Alonso peut-il le faire ?

Fernando Alonso a 36 ans. C’est encore un bon âge, mais il ne doit pas trainer, surtout à Indianapolis, une épreuve très physique. Sa première participation (abandon) a montré que la victoire sera difficile, même s’il a passé la majeure partie de la course avec le groupe de tête. « Il y a plein de petits détails particuliers pour gagner. Les gens ne comprennent pas c’est très spécifique », reconnaît l’ancien pilote Renault.

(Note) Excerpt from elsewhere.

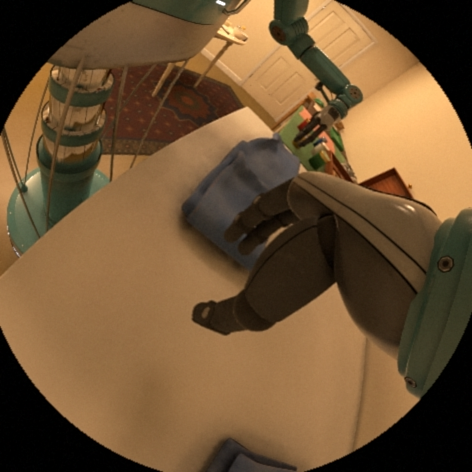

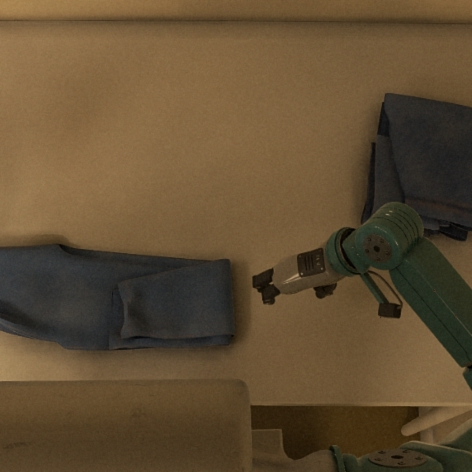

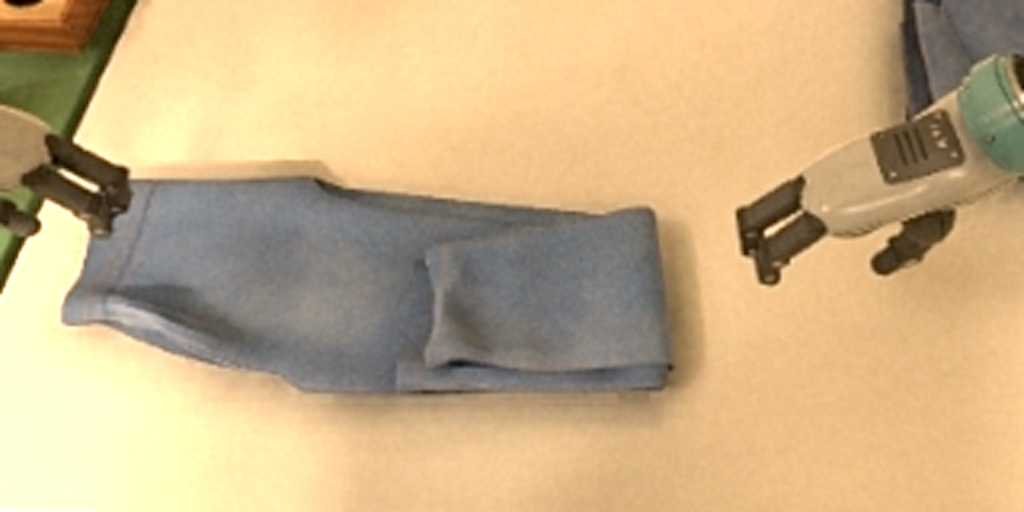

En ce qui concerne les 24h du Mans, il a plus de temps. Henri Pescarolo notamment l’a montré, on peut avoir une grande longévité. En 2018, il va découvrir la Sarthe au volant d’une Toyota. La voiture sera favorite de la course, en l’absence d’autres constructeurs de renom au départ. Sa décision de participer dès cette année (et oublier temporairement Indianapolis) n’est peut être pas un hasard. Néanmoins, Le Mans reste aléatoire. Surtout pour la marque japonaise, qui n’a toujours pas gagné en 12 participations. On se souvient des deux dernières éditions, où elle menait avant d’avoir des problèmes mécaniques.

Alonso s’est engagé dans un pari difficile, mais il a le mérite de le tenter, pour redonner ses lettres de noblesse  au mythe du pilote polyvalent.